Quantifying Qualitative Information for Econometric Models
Estimating an econometric model requires that all the information be quantified. In other words, numbers must be used to characterize both your quantitative and qualitative variables. Quantitative variables are typically coded with numeric values in the raw data, but qualitative variables are likely to require you to perform some quantification manipulation. Here, you find out how to quantify variables when working with two groups or with multiple groups.
Defining a dummy variable when you have only two possible characteristics
In many cases, the qualitative characteristics you want to include in your econometric analysis have two groups (or categories). In general, you have two groups when sample observations have a “this” or “that” option. For example, in most surveys, gender is classified as either male or female.
If a qualitative characteristic has two groups, you need to create one dummy variable in order to quantitatively capture that attribute. The dummy variable takes the value of 1 if one of the two characteristics is present and 0 if the other characteristic is observed. The group that’s identified (or assigned) 0 values for the created dummy variable is called your reference or base group.
The table illustrates how you can create a dummy variable from your original data. Column 1 contains the movie title, and Column 2 contains the lead actor’s name. Column 3 isn’t part of the original data, but you can create the variable Female using the information in Column 2.
The variable Female is a dummy variable equal to 1 if the lead actor is female and equal to 0 if the lead actor is male.

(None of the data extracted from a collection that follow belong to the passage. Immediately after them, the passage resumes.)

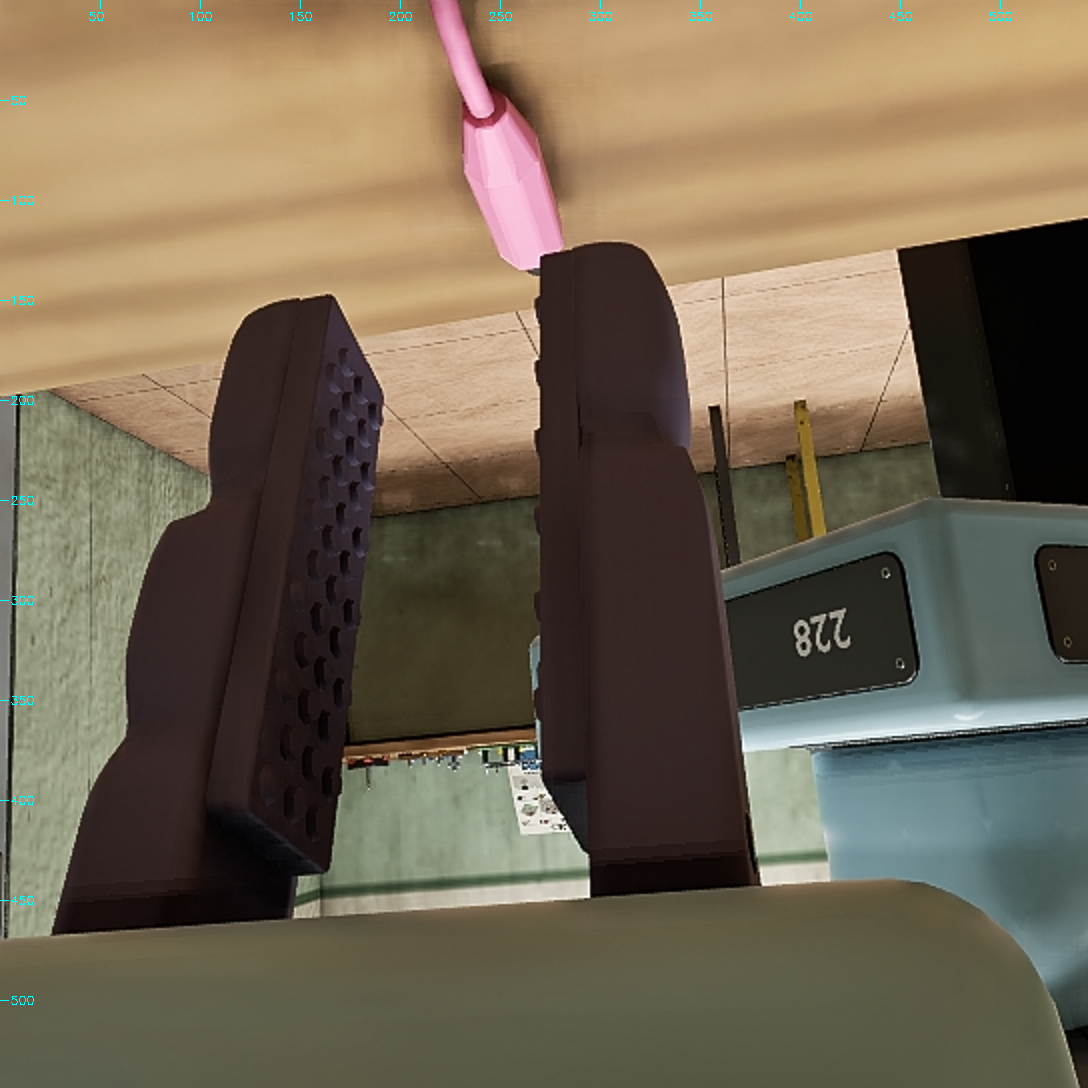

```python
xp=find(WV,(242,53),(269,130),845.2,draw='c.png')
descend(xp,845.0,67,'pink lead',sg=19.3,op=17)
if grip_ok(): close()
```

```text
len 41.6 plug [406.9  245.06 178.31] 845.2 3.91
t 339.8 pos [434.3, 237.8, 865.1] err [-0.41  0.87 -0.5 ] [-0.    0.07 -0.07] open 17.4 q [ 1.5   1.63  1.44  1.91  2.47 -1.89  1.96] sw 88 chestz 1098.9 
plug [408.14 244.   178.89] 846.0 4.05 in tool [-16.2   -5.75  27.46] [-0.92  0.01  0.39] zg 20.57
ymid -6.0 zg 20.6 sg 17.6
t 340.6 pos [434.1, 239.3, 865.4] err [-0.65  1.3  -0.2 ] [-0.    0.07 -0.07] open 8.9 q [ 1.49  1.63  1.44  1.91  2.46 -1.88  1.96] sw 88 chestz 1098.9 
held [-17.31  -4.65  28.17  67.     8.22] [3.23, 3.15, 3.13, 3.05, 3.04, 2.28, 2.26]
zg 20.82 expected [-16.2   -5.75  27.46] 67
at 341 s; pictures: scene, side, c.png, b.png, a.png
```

Notice that only one dummy variable is needed to capture two possibilities (in this case, male and female).
|1 Title||2 Lead||3 Female|
|The Wrestler||Mickey Rourke||0|
|Akeelah and the Bee||Keke Palmer||1|
|The Last King of Scotland||James McAvoy||0|
Your econometric results aren’t affected by which group you decide to assign a 1 and which group you assign a 0 in your dummy variable.

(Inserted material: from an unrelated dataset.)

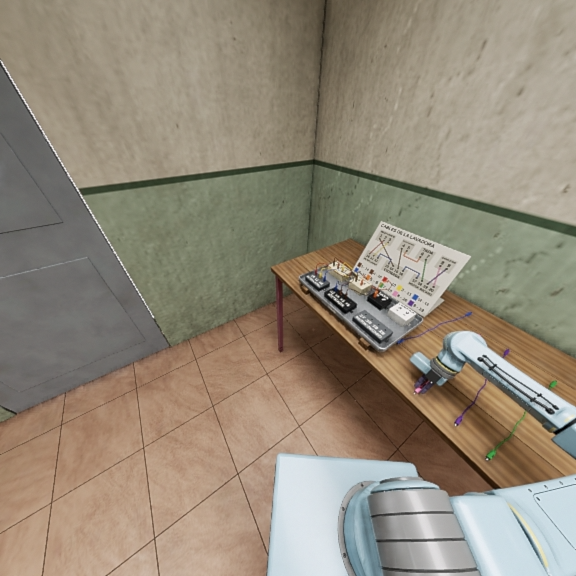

Juggling multiple characteristics with dummy variables
In some cases, the qualitative characteristics you want to include in your econometric analysis have more than two groups (or categories). In general, you work with several groups when sample observations are classified into one of many possibilities. For example, a firm may be located in the West, Midwest, South, or Northeast region of the country.
In order to quantitatively capture a qualitative attribute with numerous groups (or possibilities), you need to create dummy variables for each group minus 1. The dummy variable takes the value of 1 if a particular characteristic is present and 0 otherwise.

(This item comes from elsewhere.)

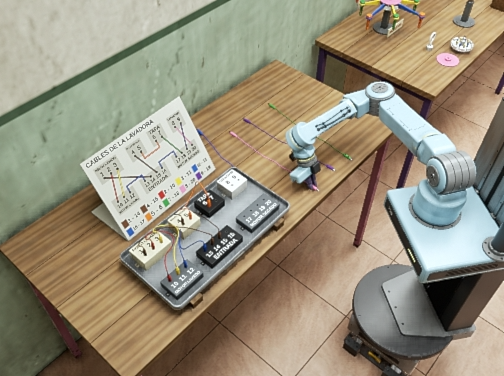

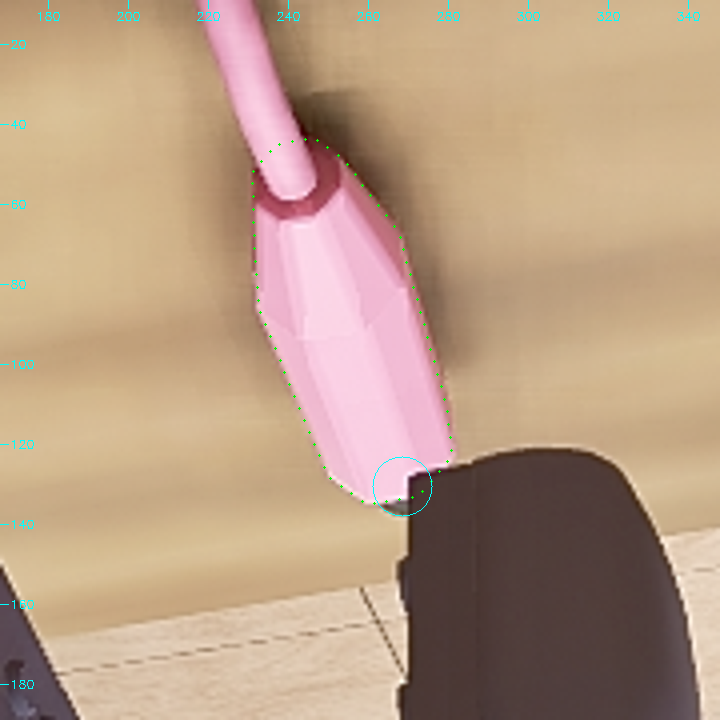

In other words, if you have J groups, you need J – 1 dummy variables with 1s and 0s to capture all the qualitative information. The group that does not have a dummy variable is identified when all the other dummy values are 0, and it’s called your reference or base group.
With this data, you can create the dummy variables you need from a qualitative variable with several groups. Column 1 contains the movie title, and Column 2 contains the MPAA rating (G, PG, PG13, or R). Columns 3, 4, and 5 aren’t part of the original data, but you can create them using the information of MPAA rating in Column 2.
Notice that the number of dummy variables you need is one less (three) than the number of possible outcomes for the qualitative characteristic (in this case, four: G, PG, PG13, and R).
|1 Title||2 MPAA Rating||3 PG||4 PG13||5 R|
|Herbie: Fully Loaded||G||0||0||0|
The group you choose to assign a 0 all the way across doesn’t affect your econometric results. Those observations (in this example, G-rated movies like Herbie: Fully Loaded) are important to include and do affect the overall results, because they are all part of the reference group. It doesn’t matter, however, which type of movie is chosen to be the reference group.